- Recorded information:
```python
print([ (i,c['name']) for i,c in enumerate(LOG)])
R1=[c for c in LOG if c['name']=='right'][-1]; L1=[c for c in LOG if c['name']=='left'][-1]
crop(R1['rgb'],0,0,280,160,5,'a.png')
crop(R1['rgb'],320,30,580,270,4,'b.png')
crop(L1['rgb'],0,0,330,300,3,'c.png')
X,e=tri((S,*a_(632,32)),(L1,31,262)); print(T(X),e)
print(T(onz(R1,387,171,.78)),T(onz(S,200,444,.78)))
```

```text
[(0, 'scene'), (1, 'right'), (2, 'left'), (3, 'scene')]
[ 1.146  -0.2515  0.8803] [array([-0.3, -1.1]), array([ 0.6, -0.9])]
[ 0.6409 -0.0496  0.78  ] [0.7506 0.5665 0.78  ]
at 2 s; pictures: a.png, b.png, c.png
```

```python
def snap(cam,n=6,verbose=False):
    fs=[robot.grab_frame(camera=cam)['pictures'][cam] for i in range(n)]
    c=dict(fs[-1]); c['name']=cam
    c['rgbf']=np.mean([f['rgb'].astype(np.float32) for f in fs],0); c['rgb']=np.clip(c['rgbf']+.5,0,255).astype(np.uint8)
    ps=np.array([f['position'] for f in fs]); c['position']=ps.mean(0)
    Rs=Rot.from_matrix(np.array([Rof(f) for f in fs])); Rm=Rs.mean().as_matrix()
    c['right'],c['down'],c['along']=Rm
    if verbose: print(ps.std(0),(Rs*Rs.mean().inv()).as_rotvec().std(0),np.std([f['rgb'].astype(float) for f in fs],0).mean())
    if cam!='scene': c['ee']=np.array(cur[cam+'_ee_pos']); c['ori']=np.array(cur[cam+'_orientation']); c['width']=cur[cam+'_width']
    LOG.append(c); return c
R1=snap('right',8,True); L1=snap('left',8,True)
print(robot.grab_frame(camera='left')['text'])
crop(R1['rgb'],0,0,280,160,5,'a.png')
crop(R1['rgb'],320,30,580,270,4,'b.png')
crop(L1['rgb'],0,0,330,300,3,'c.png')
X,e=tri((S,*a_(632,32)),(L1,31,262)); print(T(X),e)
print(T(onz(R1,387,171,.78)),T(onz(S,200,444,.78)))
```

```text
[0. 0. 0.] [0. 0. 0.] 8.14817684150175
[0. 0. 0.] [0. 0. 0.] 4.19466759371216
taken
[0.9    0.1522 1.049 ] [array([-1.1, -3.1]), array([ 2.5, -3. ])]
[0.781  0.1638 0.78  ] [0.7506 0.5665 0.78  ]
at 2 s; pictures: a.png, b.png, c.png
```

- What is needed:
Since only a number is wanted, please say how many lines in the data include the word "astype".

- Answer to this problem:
2